そして事件はフィナーレに向かう ⑴


 その晩は、この冬一番の冷え込みだった。


 いつものように優しげな笑みを浮かべて、テオ=モローはティーポットからお茶を注ぐ。


 大事なダイジな妻のために。


「ロラ、どうぞ。いつものカモミールティーだよ」


 丁度夕食の片付けを終えたロラは、テオの待つテーブルへと戻って来た。


「いつもありがとう」


「どう致しまして。最近よく眠れてないでしょう? 温かいうちに召し上がれ」


 そう言って、テオは向かいの席でにっこりと微笑む。


 ロラは幸せそうに微笑んで、両手を温めるようにカップを持った。


「良い香り。頂きます」


 そう言って、ロラがカップに口をつけたとき、来客を知らせる呼び鈴が鳴った。


「あら。こんな時間に誰かしら?」


 ロラは席を立つ。


 テオも席を立つと、小さく舌打ちを一つ。部屋の奥で荷物をまとめはじめた。


 直ぐにロラが戻って来たので、テオは笑顔を向ける。


「誰だった?」


「大家さん。こちらは一人住まいかって。

 一応、今後二人になる予定と伝えたわ」


「なんで?」


「さぁ。契約上必要なのかしら? ここは確か、夫婦で入れることになっていたと思うけど……契約書、後で確認しておくわね」


「うん。お願い。因みに、今、僕の名前いった?」


「え? いいえ。そこまでは、聞かれなかったから?」


 ロラは嘘をついた。


 テオは、再び笑みを浮かべてうなずくと、荷物を持って立ち上がった。


「それじゃ、仕事に行ってくるね。

 あ、折角淹れたんだから、ちゃんと飲んでよ? カモミールティー」


 そう言って、ロラの頬にキスをすると、返事を待たずに家の外に出た。

 そして、一度その場で立ち止まり、周辺をぐるりと見まわしてから、息をおとす。


(気のせい……か。でも、そろそろ ここも、潮時かな? あとは、ダイジなあの娘に罪を被って貰って……)

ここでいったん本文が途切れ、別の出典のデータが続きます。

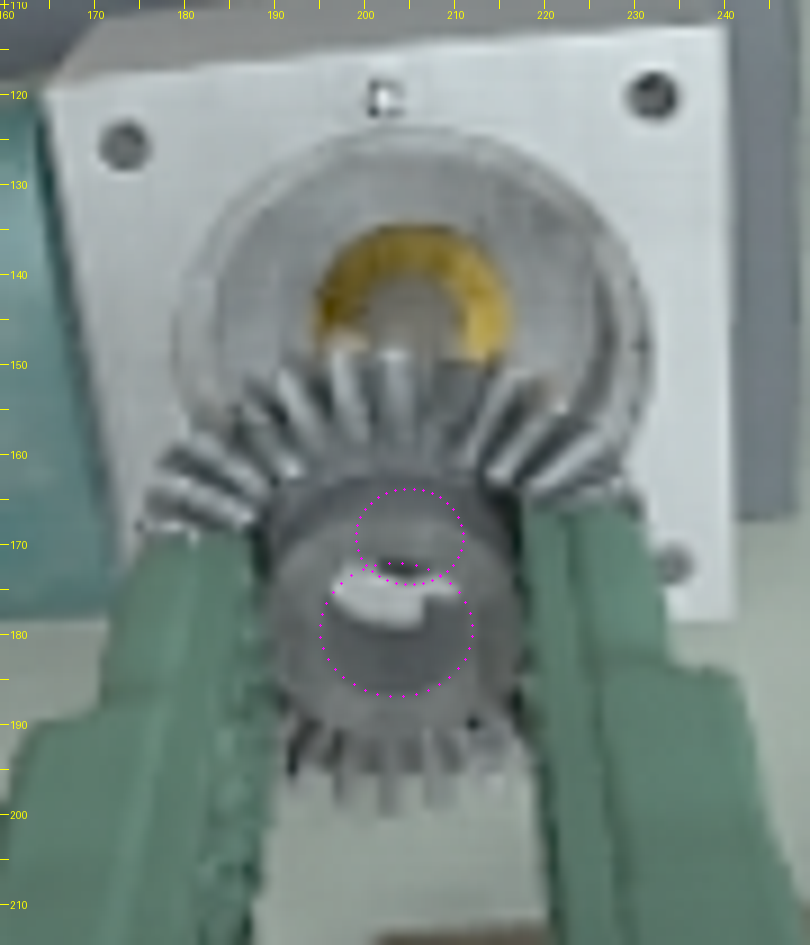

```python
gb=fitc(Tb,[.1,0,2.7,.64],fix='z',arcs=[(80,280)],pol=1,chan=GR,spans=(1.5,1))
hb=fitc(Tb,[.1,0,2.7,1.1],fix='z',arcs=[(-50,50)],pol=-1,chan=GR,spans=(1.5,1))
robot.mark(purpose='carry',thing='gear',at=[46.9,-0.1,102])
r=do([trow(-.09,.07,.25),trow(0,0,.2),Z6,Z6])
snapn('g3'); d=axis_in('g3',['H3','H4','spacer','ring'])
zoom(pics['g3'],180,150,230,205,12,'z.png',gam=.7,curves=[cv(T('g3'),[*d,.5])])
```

 テオは歪んだ笑みを浮かべると、ロラに伝えてある職場の方向へ足を向けた。





 一方、家の中で、ロラは、えも言われぬ不安に苛まれていた。


(私、テオに嘘をついてしまった。

 でも、どうして?

 名前を言ったらいけなかった?

 私たち、事実婚だけど、夫婦よね?)


 気持ちを落ち着けるために、震える手でティーカップを手に取るが、中のお茶が指にかかり、熱さから思わず、取り落としてしまった。


「いけないっ!」


 慌ててテーブルの上を拭き、頼りない気持ちで、テオが出ていった戸口を見る。


 そこで、既視感を覚えた。


(あら? 何かしら。以前似たようなことが……あの時は、確か……)


 突如、急な頭痛に見舞われて、ロラは頭を抱えた。


(何か思い出しそうな、でも、思い出したくない様な……これは、何?)


 あまりの痛みに、目を瞑った時。今まで忘れていた記憶が、目の前にうつしだされた。


 外泊も夜勤も多いテオに、寂しさを感じていたロラ。

 その晩は、偶々アルコールが入っており、酔った勢いで、テオの後をつけた。


 そこで、浮気相手とホテルに入るテオを見てしまう。

 ロラは信じられず、二人が出てくるのを待って声をかけようとした。


 二人が人通りの少ない裏路地に入ったので、近寄ると……。


 一瞬、目の前が赤く染まった錯覚を覚える。


「ああ……テオ。どうして?」


 ロラは立ち上がると、急いでコートをはおり、テオを追って底冷えする夜に飛び出した。